Movement is also a central theme of the novel as it is the movement of Caribbean people to Canada that leads the characters to see the plantation system anew. Clarke’s novel thus accords with Glenn Willmott’s argument that “The grounding of experience of modernity … in modern Canadian fiction is, therefore, not that of the dichotomy between or movement from the country to the town or city – the dichotomy of rural versus urban – but the deconstruction of that dichotomy or movement … the subtle ‘urbanization’ of the countryside itself” (152). In this case, however, it is the Caribbean countryside that is urbanized with Canada figured as a sign of global modernity. In what ways, then, does Clarke’s reimagining of Canada as a sign of modernity transform the manner in which he engages with the themes and motifs of Canadian modernism?
I am using topic modeling and Vocabulary Management Profiling software to try and answer these numerous questions. Topic modeling is a digital method of textual analysis that identifies recurring ‘topics’ or themes in a text and the relations between various topics within a single text or across multiple texts. I investigate the ways that topic modeling can help us understand the relationship between depictions of movement and space in Clarke’s novel. I am working in the William Ready Archives at McMaster University where Clarke’s archives (more than 22m of material!) are stored. I am also using Vocabulary Management Profiling software, which identifies marked shifts in an author’s use of language; I use this tool to assess the relationship between Clarke’s use of nation language and conventional English. I am particularly interested in tracing how Clarke’s use of nation language changes across drafts of the novel and may be affected by editorial intervention.

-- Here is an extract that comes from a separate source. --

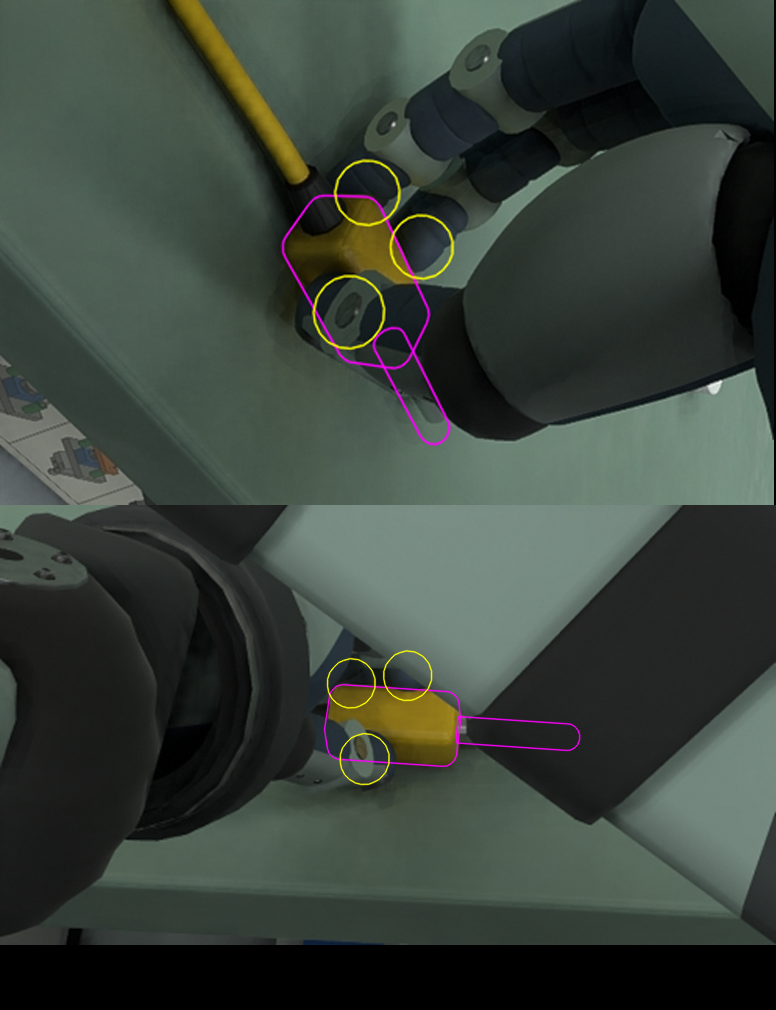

I’m still in the beginning stages of my project – scanning the multiple drafts of Clarke’s novel, converting the images into documents, and exploring the different methods for topic modeling. However, I hope that these methods will provide insight into the relationship between Clarke’s first novel and Canadian modernism and that Clarke’s work will provide a useful case study for understanding the implications of these digital methods of textual analysis.